The order book has decreased to a record low 5.7 percent of the fleet, with just5.8 million dead weight reported as firm orders between January and April. Upcoming environmental regulations and uncertainty about future propulsion has helped keep new orders under control, while shipyard capacity is quickly filling up with containership and other orders.

This is what Golden Ocean said about dry bulk on their last conference call:

It is clear that fleet growth is slowing down dramatically. In fact, we are looking at the lowest fleet growth in 30 years. At the moment, the order book is likely to stay muted. There’s a very limited amount of slots available before 2024. We see increasing prices for the assets, mainly due to steel, but also due to increased demand. And of course, availability of finance and new emissions are also keeping the order book in check.

We have a potential further catalyst as we will see the new IMO 2023 regulations enter into force. It is assessed by some that upwards 80% of the dry bulk fleet is not in compliance with the new regulations, and the easiest and cheapest way to get in compliance is by slow steaming. Therefore, we expect quite a lot of slow steaming from 2023 at a time where we are already seeing very, very few additions to the fleet.
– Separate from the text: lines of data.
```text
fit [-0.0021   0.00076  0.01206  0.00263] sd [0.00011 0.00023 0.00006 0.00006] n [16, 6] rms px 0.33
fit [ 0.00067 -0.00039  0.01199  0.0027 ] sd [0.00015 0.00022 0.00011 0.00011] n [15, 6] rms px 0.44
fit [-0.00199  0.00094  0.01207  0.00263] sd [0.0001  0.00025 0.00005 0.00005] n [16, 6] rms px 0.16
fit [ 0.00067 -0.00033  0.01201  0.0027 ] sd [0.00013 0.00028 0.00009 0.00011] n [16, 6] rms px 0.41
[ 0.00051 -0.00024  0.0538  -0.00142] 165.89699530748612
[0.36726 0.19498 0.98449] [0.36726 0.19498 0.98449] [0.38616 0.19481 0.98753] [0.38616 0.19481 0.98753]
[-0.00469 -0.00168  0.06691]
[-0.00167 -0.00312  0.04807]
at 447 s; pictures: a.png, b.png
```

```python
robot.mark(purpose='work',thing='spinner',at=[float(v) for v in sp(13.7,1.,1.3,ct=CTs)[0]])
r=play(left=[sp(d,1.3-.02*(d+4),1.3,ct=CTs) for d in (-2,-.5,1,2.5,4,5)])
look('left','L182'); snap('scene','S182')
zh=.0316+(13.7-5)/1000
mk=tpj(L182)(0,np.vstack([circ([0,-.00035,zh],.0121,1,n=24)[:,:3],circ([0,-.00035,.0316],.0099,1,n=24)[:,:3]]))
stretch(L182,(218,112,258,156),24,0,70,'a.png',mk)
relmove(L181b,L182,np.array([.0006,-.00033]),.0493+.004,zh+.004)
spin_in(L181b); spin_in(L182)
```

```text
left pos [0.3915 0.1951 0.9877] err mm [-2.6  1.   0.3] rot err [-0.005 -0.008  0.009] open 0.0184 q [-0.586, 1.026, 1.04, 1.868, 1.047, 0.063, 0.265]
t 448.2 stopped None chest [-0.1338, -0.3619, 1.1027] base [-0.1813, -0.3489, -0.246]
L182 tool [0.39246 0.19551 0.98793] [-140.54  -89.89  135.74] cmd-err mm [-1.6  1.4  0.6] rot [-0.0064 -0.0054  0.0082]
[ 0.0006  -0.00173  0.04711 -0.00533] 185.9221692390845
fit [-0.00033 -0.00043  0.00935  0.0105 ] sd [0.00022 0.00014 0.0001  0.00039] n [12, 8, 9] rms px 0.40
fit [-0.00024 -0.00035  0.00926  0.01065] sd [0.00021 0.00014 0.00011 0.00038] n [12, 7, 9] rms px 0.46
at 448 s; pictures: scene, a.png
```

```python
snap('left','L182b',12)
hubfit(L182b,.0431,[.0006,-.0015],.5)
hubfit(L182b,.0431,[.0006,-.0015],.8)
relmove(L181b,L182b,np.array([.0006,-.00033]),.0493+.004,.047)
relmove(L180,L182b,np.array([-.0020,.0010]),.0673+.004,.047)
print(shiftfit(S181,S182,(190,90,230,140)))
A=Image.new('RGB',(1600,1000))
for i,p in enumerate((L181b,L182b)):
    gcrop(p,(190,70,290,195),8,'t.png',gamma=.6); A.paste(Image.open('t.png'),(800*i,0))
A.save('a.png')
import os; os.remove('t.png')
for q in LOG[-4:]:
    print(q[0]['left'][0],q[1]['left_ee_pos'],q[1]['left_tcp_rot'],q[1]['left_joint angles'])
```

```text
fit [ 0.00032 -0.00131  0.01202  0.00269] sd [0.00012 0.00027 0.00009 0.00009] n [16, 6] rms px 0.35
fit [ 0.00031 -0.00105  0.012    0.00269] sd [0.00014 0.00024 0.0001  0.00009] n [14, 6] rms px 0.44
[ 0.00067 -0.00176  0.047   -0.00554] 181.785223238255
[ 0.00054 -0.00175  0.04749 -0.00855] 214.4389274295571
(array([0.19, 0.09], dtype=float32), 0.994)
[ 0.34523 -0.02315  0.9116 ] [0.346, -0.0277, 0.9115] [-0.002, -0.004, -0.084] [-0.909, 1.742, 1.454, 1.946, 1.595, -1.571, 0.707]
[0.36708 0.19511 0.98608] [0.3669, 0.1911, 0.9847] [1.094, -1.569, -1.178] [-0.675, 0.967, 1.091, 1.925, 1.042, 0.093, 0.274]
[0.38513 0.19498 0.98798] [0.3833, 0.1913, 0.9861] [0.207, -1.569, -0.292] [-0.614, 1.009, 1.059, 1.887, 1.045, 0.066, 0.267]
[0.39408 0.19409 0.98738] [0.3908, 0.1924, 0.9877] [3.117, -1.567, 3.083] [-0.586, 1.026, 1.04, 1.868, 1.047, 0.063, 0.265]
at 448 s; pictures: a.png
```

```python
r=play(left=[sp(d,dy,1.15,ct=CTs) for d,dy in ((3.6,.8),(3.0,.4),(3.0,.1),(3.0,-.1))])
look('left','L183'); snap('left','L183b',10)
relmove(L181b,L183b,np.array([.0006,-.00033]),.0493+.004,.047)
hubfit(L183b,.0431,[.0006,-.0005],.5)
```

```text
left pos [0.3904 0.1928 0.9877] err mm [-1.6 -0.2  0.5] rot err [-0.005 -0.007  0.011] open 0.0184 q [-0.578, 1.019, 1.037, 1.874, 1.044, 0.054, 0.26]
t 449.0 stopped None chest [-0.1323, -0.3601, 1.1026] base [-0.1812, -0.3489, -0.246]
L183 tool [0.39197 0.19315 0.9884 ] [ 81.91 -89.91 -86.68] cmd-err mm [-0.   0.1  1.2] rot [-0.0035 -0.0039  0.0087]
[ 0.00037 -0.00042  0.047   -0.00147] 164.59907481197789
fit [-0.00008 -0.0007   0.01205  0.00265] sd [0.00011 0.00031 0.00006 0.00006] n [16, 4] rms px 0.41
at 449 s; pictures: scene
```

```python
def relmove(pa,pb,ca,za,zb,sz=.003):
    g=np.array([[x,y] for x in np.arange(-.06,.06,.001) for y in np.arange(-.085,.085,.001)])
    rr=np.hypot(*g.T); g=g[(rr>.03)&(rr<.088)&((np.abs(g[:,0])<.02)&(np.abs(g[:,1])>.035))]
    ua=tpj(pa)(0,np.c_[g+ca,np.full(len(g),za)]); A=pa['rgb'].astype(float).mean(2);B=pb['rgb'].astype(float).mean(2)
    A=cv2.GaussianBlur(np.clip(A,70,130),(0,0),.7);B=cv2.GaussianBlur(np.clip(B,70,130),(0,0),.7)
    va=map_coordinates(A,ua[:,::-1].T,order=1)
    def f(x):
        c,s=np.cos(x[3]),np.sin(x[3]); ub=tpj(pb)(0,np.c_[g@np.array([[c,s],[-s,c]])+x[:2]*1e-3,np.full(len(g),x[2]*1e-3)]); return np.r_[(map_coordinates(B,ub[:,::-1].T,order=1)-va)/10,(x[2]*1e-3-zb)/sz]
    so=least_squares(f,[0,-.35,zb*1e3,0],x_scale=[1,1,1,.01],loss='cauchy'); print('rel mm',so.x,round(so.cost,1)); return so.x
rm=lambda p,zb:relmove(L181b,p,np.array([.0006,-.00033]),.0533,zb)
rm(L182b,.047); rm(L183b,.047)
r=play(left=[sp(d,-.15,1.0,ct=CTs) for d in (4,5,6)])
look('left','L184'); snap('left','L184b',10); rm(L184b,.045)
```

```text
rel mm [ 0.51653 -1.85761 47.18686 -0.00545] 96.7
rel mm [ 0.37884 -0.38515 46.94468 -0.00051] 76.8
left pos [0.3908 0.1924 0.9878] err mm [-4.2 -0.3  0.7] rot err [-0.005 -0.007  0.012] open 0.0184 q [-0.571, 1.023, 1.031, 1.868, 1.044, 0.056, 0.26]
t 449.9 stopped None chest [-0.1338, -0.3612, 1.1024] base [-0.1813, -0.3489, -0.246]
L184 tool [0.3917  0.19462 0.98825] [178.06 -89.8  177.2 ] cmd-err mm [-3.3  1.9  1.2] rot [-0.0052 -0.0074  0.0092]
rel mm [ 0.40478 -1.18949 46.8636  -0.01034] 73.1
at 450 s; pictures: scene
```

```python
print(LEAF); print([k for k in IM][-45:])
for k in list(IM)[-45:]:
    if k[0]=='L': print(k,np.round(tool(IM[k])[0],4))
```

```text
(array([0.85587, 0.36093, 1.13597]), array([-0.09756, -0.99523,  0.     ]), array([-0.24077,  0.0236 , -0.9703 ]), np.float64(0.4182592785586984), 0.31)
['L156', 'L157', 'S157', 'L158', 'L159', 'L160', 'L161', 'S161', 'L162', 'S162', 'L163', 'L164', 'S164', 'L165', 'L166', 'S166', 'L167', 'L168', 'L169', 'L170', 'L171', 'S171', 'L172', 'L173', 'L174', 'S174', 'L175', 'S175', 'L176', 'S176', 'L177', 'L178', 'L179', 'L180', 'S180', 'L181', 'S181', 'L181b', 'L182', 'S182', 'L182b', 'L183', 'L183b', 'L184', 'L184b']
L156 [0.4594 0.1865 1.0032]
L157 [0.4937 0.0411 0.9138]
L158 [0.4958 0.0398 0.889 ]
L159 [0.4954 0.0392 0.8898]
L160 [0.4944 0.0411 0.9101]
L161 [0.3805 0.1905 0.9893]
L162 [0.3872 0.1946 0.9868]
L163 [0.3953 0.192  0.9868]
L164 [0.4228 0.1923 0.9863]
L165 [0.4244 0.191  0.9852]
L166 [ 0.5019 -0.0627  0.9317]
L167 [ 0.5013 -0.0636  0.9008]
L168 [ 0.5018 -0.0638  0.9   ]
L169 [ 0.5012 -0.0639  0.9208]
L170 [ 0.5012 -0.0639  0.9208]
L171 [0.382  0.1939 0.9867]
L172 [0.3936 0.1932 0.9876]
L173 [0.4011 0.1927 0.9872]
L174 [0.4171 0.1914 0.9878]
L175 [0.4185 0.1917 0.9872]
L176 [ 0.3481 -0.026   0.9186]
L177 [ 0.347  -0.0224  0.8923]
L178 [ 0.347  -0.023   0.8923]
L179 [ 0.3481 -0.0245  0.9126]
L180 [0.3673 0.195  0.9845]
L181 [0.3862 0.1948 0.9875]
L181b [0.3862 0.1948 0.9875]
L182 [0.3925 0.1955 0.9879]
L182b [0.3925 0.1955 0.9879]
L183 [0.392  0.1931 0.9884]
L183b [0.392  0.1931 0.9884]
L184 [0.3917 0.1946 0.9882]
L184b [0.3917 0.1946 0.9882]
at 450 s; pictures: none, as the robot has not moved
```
For the next 2 to 3 years, we expect this situation to tighten even further. Demand is simply going to outpace supply until 2024

Finally, Stifel pointed out the following in a piece they did on dry bulk, titled “How High can you Go? Looking at Upside Potential in Dry Bulk Shipping”. They described how until ship owners know what the carbon rules are for their ships, they will be less likely to book new builds of dry bulk carriers than other types of large ships (like containerships and crude oil ships) because retrofitting a dry bulk ship is far harder:

Outfitting a large containership or VLCC with LNG capacity would only increase the cost of the ship by 5-10%, whereas the incremental cost for a Capesize vessel would be an extra 20% and for a Supramax it would be an extra 35%

The other nice thing about dry bulk is that, unlike containerships, there are a number of little shitco-like companies that operate in the sector and that will run up if rates are higher for longer. Grindrod is the one I bought so far, but there are others.

After today I am again cautiously optimistic that this idea is going to work out. But this is shipping so who really knows.